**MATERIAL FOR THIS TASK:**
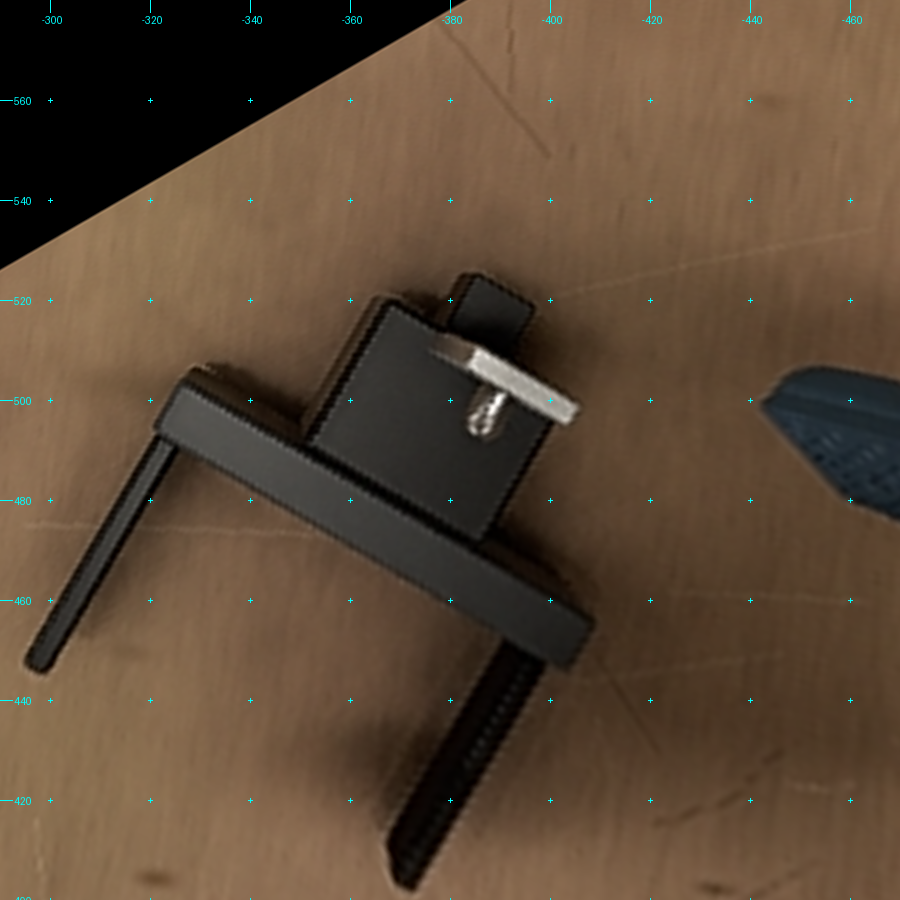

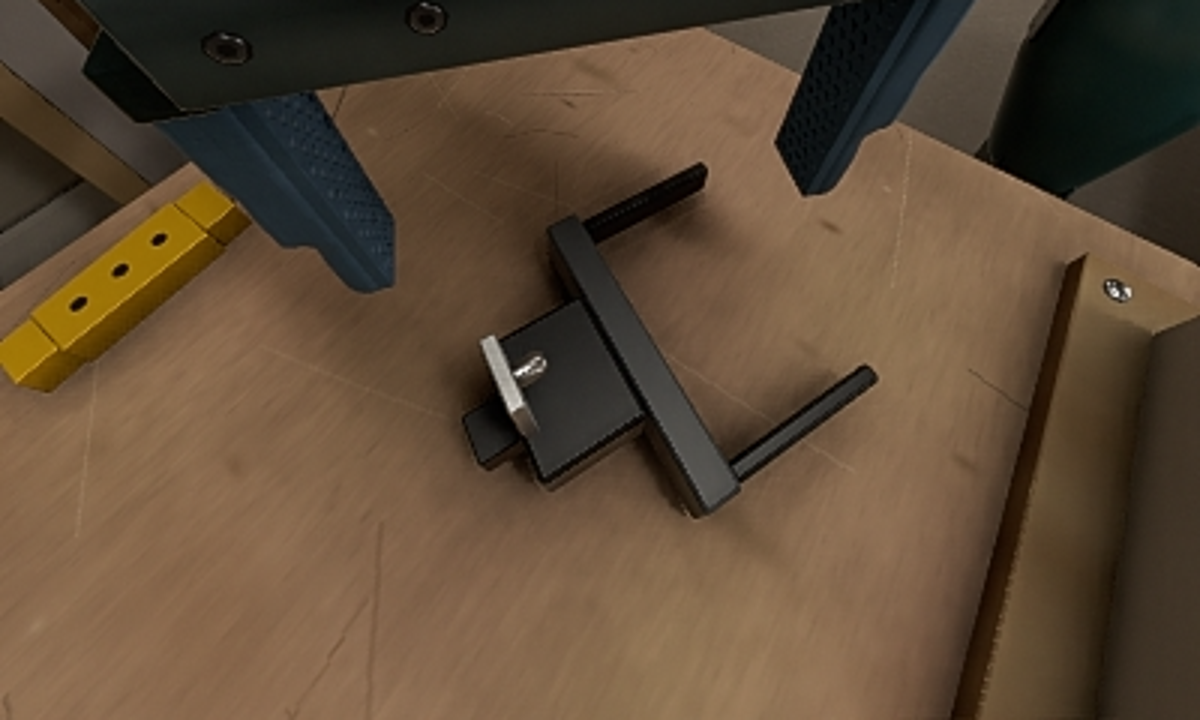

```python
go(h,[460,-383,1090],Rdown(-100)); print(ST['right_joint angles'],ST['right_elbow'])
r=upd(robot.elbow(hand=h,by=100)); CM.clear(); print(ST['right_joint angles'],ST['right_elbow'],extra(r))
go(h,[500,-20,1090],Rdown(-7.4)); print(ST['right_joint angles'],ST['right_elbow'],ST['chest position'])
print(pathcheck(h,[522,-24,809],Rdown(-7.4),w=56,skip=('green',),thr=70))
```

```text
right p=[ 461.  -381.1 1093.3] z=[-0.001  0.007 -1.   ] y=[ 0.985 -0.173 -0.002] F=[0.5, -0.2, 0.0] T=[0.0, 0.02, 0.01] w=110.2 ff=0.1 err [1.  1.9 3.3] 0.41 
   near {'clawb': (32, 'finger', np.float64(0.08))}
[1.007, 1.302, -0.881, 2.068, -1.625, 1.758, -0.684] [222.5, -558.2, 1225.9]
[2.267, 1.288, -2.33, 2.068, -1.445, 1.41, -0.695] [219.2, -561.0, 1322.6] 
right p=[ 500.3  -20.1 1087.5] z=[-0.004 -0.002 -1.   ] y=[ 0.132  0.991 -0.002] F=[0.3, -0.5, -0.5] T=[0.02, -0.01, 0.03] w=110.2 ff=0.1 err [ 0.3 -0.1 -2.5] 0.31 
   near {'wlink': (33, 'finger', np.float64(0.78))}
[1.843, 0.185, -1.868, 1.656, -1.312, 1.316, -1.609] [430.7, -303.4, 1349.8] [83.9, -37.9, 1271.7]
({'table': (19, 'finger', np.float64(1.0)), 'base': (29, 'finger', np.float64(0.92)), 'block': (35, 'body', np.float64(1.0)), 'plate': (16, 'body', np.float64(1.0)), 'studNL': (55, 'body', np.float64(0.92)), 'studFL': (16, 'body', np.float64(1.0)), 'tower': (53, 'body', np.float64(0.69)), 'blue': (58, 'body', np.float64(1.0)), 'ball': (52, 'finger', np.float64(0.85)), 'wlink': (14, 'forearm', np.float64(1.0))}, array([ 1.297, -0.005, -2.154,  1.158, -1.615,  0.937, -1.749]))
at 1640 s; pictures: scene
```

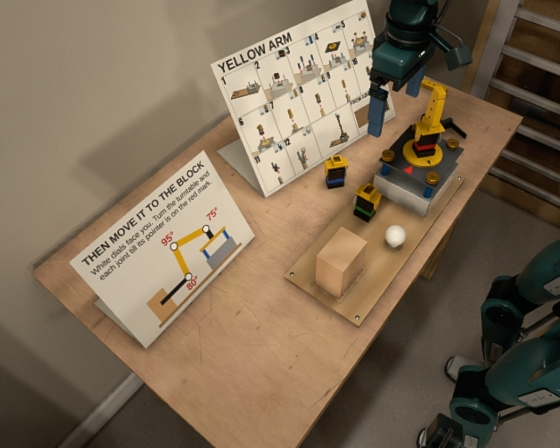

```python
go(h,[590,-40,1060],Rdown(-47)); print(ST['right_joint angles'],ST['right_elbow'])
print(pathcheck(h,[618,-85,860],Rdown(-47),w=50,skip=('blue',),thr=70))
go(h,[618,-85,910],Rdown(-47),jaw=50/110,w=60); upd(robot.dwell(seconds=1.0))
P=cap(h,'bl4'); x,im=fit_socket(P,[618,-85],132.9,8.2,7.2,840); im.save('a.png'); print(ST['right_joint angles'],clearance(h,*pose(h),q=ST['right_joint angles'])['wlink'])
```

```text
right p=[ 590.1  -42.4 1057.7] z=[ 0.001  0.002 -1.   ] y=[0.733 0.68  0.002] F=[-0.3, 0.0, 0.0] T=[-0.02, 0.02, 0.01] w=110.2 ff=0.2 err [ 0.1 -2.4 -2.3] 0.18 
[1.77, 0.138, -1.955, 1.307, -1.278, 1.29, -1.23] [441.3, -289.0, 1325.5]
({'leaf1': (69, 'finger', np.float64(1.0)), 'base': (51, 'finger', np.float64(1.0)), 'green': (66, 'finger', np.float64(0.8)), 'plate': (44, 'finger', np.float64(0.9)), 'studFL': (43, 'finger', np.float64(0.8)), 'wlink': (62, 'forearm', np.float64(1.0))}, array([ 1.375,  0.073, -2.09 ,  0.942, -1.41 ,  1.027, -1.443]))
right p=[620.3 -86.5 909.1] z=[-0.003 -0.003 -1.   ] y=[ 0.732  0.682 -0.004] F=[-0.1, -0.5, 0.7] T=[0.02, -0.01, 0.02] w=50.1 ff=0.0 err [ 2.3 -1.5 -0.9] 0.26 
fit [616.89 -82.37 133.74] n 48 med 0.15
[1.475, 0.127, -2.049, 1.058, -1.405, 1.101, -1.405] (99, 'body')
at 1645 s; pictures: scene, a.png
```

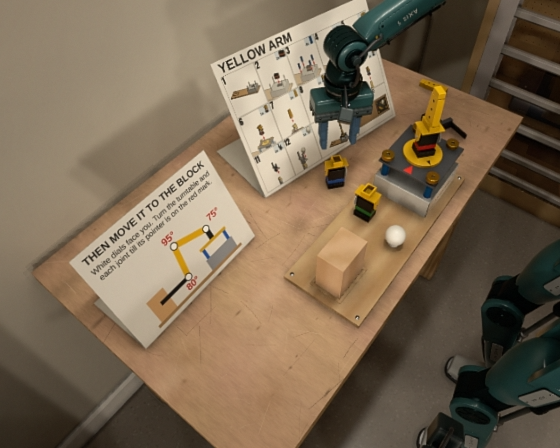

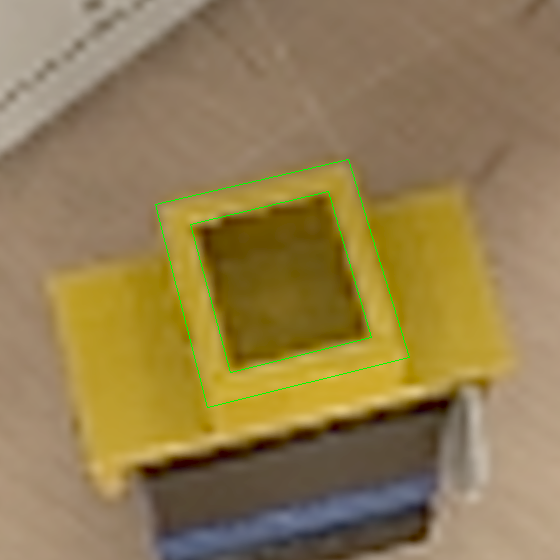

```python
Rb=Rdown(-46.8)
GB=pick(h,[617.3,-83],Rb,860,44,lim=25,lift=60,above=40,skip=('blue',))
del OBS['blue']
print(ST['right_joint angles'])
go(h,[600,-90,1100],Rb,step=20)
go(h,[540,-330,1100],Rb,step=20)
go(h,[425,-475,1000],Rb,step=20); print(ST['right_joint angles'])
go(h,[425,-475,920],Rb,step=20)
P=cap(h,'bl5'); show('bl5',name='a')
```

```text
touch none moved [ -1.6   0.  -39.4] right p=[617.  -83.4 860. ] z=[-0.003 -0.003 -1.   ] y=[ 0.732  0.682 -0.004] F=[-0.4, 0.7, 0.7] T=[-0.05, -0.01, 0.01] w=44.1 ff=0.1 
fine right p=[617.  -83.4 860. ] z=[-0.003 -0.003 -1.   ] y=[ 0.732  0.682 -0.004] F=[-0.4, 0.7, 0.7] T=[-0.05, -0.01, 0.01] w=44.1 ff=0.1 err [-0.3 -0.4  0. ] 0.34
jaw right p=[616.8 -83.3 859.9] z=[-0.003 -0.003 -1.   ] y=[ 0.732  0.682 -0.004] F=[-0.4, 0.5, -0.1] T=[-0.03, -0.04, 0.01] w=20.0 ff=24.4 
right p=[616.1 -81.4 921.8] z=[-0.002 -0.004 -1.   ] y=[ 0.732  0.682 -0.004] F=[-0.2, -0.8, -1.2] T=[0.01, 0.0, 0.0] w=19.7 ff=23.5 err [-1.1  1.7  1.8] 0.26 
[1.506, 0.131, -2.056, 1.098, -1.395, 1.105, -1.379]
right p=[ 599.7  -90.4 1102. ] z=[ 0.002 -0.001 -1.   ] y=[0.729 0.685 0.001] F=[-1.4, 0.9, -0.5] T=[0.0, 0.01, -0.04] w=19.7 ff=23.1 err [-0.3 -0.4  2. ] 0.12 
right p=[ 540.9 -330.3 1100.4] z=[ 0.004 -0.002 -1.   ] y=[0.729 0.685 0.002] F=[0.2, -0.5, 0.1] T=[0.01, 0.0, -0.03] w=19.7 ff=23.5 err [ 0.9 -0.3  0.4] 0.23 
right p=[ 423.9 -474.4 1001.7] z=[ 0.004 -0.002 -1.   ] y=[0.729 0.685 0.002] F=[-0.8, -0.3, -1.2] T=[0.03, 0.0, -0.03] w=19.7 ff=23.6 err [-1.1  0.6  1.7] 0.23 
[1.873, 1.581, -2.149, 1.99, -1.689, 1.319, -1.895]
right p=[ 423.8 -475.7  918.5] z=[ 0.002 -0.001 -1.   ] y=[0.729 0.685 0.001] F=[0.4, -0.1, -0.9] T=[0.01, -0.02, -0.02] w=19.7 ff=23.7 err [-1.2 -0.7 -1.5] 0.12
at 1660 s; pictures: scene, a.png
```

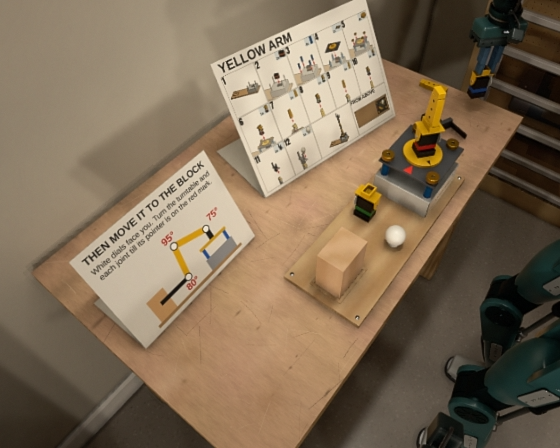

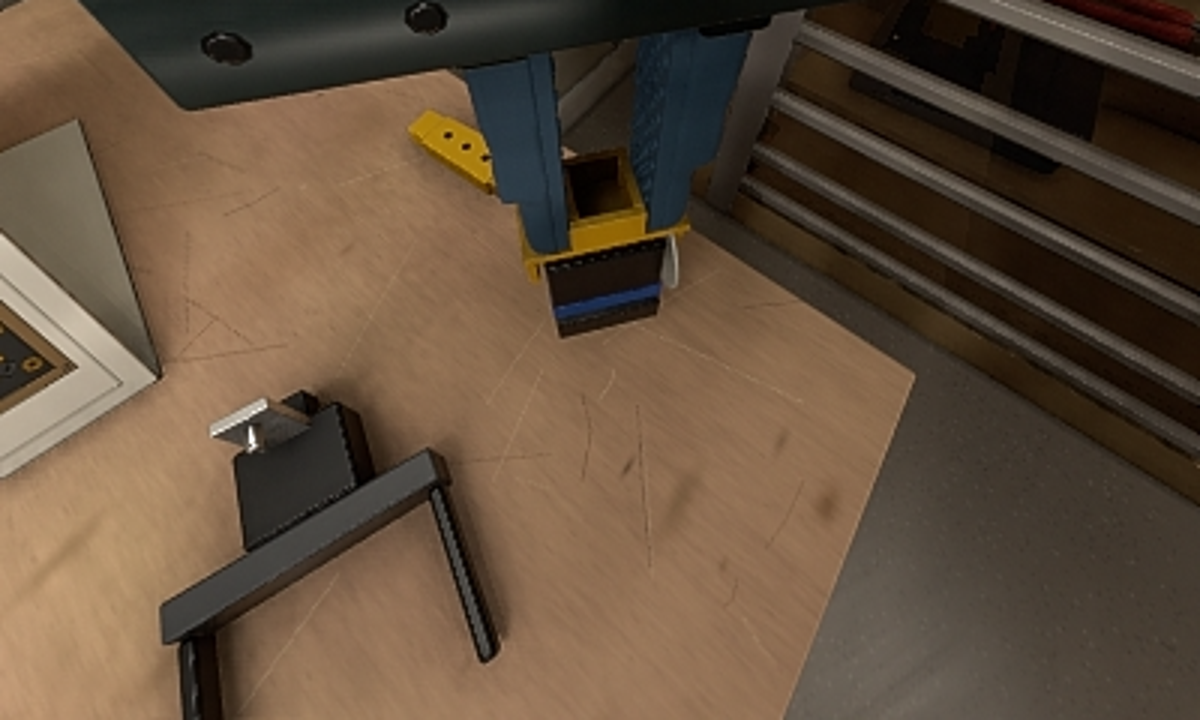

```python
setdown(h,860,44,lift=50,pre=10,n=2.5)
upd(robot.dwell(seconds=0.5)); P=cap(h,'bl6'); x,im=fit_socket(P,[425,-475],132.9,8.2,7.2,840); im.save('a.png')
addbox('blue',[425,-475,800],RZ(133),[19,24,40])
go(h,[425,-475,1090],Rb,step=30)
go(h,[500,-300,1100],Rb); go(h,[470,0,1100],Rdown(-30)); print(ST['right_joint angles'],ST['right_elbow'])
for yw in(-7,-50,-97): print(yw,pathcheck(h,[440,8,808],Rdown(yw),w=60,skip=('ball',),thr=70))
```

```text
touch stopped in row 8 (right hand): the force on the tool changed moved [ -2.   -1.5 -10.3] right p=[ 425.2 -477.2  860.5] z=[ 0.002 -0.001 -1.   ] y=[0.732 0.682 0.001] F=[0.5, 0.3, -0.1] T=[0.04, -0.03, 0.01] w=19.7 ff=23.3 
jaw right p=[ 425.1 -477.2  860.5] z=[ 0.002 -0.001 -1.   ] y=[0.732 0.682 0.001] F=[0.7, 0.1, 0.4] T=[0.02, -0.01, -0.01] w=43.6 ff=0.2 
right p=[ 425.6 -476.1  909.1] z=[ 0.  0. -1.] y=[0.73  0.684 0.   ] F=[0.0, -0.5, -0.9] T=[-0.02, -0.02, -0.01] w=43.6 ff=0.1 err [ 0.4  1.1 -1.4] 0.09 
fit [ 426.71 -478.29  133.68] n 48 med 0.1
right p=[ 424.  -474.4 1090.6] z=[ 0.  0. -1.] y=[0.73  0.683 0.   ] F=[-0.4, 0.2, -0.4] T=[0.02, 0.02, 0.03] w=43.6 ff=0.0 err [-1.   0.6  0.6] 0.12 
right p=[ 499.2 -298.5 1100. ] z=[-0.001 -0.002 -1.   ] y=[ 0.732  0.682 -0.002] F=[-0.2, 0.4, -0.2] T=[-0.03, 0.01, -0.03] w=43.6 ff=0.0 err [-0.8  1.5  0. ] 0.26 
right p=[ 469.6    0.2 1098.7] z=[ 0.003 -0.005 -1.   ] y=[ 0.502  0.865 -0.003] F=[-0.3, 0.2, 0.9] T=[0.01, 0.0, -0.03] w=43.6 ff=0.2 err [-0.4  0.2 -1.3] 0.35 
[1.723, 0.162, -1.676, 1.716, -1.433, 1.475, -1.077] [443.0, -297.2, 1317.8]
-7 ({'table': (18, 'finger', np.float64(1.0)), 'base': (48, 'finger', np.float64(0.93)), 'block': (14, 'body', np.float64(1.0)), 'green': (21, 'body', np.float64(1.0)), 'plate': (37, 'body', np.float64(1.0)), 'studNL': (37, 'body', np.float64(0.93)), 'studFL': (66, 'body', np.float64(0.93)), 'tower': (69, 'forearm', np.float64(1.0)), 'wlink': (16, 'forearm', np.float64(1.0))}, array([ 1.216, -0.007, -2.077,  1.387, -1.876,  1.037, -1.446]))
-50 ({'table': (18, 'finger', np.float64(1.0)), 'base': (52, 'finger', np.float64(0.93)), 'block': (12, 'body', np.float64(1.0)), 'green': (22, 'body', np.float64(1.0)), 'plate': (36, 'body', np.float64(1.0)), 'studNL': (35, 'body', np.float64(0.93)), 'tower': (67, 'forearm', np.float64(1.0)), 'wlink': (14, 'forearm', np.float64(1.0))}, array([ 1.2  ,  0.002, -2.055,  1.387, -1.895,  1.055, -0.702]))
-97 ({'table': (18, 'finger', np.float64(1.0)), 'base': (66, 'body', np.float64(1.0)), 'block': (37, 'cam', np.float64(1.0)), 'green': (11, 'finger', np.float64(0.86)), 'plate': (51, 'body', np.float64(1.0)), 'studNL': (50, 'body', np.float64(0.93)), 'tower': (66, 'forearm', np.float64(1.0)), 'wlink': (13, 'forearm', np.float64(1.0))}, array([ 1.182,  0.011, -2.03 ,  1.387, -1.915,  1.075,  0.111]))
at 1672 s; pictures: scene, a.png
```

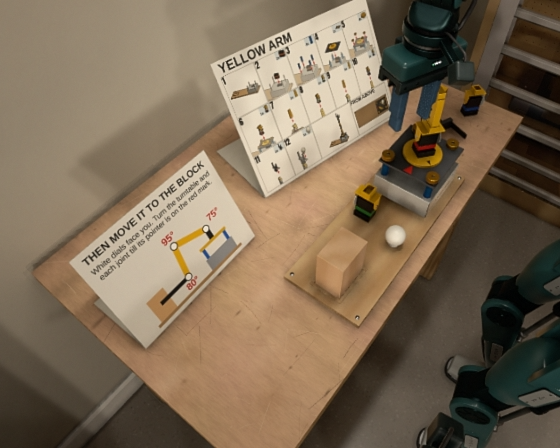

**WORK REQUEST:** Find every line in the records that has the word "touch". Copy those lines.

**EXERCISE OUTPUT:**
touch none moved [ -1.6   0.  -39.4] right p=[617.  -83.4 860. ] z=[-0.003 -0.003 -1.   ] y=[ 0.732  0.682 -0.004] F=[-0.4, 0.7, 0.7] T=[-0.05, -0.01, 0.01] w=44.1 ff=0.1 
touch stopped in row 8 (right hand): the force on the tool changed moved [ -2.   -1.5 -10.3] right p=[ 425.2 -477.2  860.5] z=[ 0.002 -0.001 -1.   ] y=[0.732 0.682 0.001] F=[0.5, 0.3, -0.1] T=[0.04, -0.03, 0.01] w=19.7 ff=23.3 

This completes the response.